Friday, October 12, 2007

blabbing

It’s Friday. It is 10:37 AM. I am not teaching! There are not even any children in sight. Alternate universe? Went on welfare? Called in sick? Nope. We have a comp day since we had parent teacher conferences the past couple nights until 8PM. It is wonderful. I am at my coffee shop. It has been so long, that they have completely redecorated (just in case people thought it was a straight coffee shop)—they painted the walls chocolate brown, so of course, I am in heaven. And, I am typing on my new MacBook. My Toshiba broke, and the Microsoft world tried to rape me. Don’t even ask. Therefore, Mac. So far, so good. I am not sure how to right click yet, so I am a little lost, but what the hell. I feel twelve times smarter, edgy, and urban cool. All I need to do is loose about a hundred pounds (or gain three hundred), read anarchical literature, quit bathing, and I will be able to really join the club. I think I might even get a sticker to put on the top of my white computer. You know, something dark, something manly, and earthy. Probably a mermaid of some sort.
I am very excited, it is almost November first. I have been waiting for months for this. Chad is anxiously anticipating getting to see his boyfriend in his true state of being. I have been preparing him for this time since we started dating (soon to be ten months—feels like five years, or two weeks). Of course I am talking about the annual tradition of setting up the Christmas tree on the first weekend in November. I have never had anyone special during this time of year, at least no one I really wanted to be with who would also help decorate and be willing to start watching Christmas movies and listening to Christmas carols. It will be so fun to be able to have the man I love by my side as the tree takes shape and have him add his own touches to the décor (swiftly to be changed when he isn’t looking, of course).

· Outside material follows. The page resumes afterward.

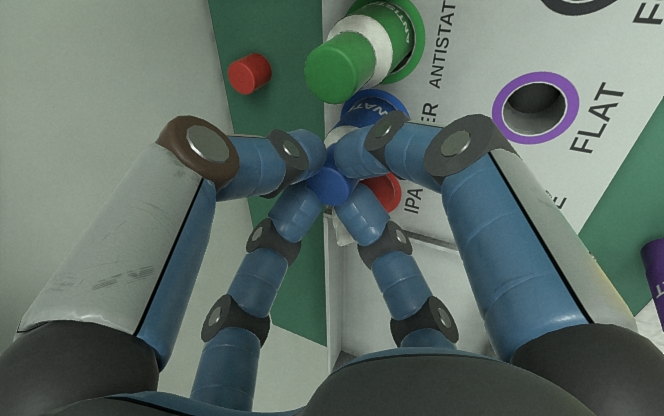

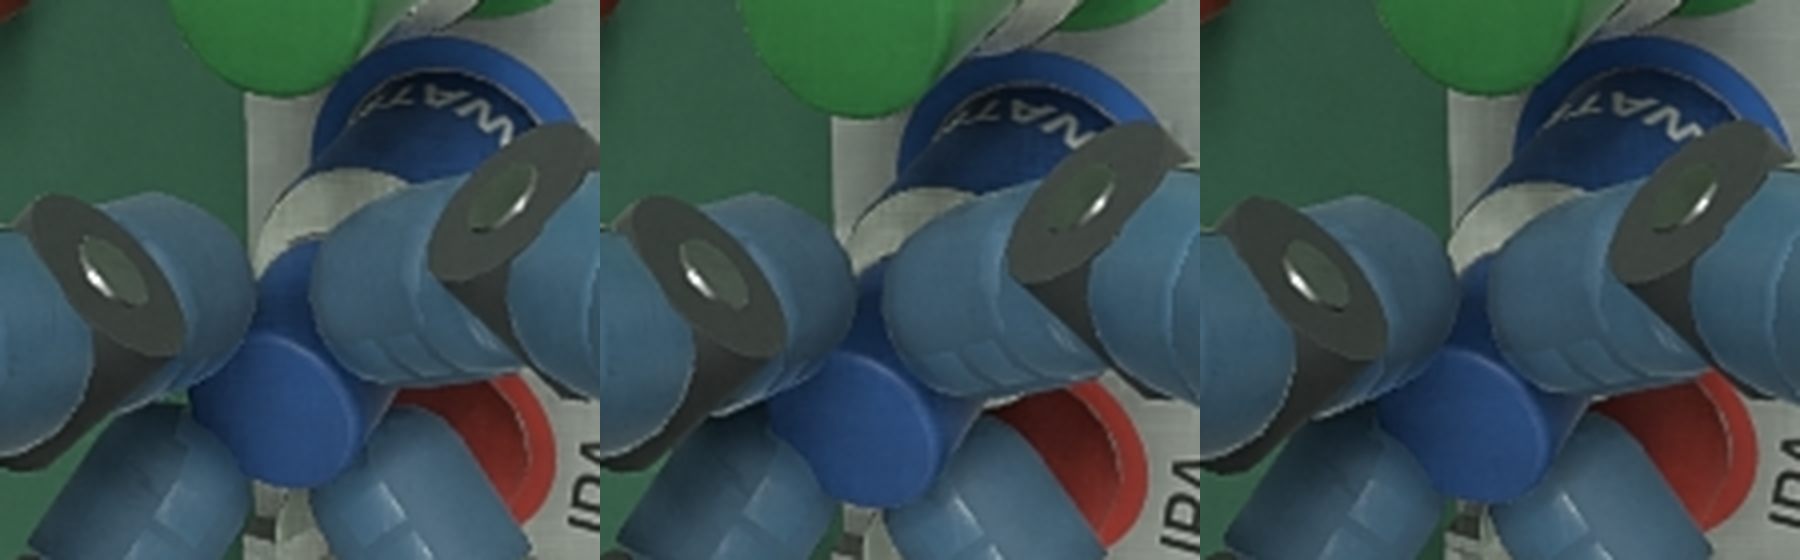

I can not wait to determine what color theme of wrapping paper I will finally settle on. I have been debating for quite some time, and I still am not sure. Part of me is leaning to butcher paper and string, but not sure. Maybe red and silver. Unfortunately, there will not be as many gifts under the tree this year, as I have never been quite so broke before. Of which, this MacBook did not help the situation any. Not that gifts are the meaning of Christmas, but I will severely miss the wrapping. I might have to pick out household items and wrap them up, just to satiate the craving.
I do plan on enjoying Halloween though. JS always throws the best parties. I have not decided what I am going to be this year. It is a little bittersweet, as last year I was in the best shape of my life, and didn’t really realize it at the time. However, looking back on the pictures, I must say. Damn, I was sexy. Unfortunately, thirty-five pounds tends to limit the amount of whorish costuming. Well, for some people it apparently doesn’t, but, nevertheless, it should. Halloween is so much more fun as an adult than it ever was as a child. Plus I am now strong enough to incapacitate any fool who may come at me with a mask on. That helps. (side note: fall is so wonderful. i am looking around in the coffee shop and people that would normally not be attractive look so nice in their earthy tones, layers, and varying textures. especially in the gay world. so many assume less is more. well, that may be true, however they should also remember that about their bodies—less is more)
Well, I really did not have anything to rant and rave about, simply wanted to ramble out into the universe. While I have missed my normal blogging activities, it has been nice to sort back through past experiences and thoughts that I captured in my book a year ago. Apparently, I am addicted to therapy, in all of its forms. So, until next time…..

2 comments:

Christopher said...

Brandon, I just can't approve of your lifestyle choices. I mean, honestly, an Apple?

Brandon said...

Aw, Chris, that was the hardest I have laughed today. thanks.